Jednodniowy co prawda, ale zawsze to coś.
W jego ramach postanowiliśmy wybrać się do Kętrzyna.
Celem wycieczki nie było oglądanie "Wolfschantze" czyli kwatery Hitlera, ale żeby zwiedzić kwaterę Roha

Okazało się, że Roh ma dwie kwatery ........
W pierwszej posiada akwarium a w nim jedne z najładniejszych dzikich dysków, jakie ostatnio dane mi było oglądać, a ponadto żonę i dwoje dzieci ......
Kolejność wymienanych "elementów" nie jest przypadkowa .......
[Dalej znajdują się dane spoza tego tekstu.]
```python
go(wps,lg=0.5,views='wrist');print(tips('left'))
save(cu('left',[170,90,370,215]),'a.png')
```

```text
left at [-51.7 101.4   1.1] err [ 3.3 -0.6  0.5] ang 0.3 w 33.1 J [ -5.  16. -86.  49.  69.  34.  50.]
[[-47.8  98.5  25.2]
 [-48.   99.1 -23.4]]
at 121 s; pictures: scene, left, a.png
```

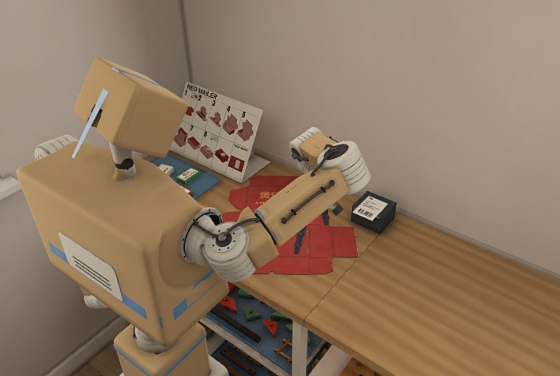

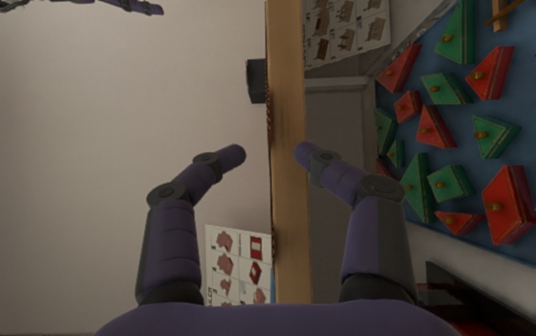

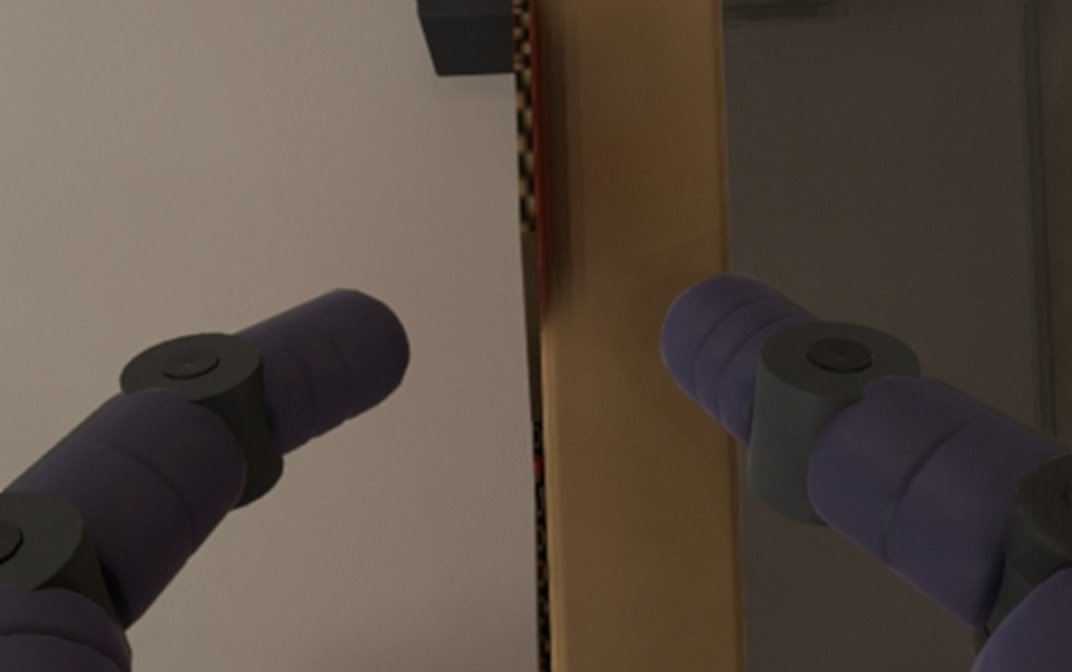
Tfu, tfu, żeby nie zapeszyć ...........

Na dodatek podkradłem mu jego rozwiązanie z filtrem hydroponicznym i zastosuję je w swoim akwarium

Druga kwatera jest w remoncie, ale jak zrealizuje swoje pomysły, to "proszę siadać".
Życzę mu szybkiego zrealizowania pomysłu, bo zawistny nie jestem.
Wygląda na to, że jak ruszy, to "klękajcie narody".
Nie mam upoważnienie, więc nic więcej nie powiem ..................
Nie pozostaje mi nic innego, jak podziękować za niezwykle miłe przyjęcie i wprosić sie na kolejną wizytę za pewien czas.............
Liczę też na rewizytę.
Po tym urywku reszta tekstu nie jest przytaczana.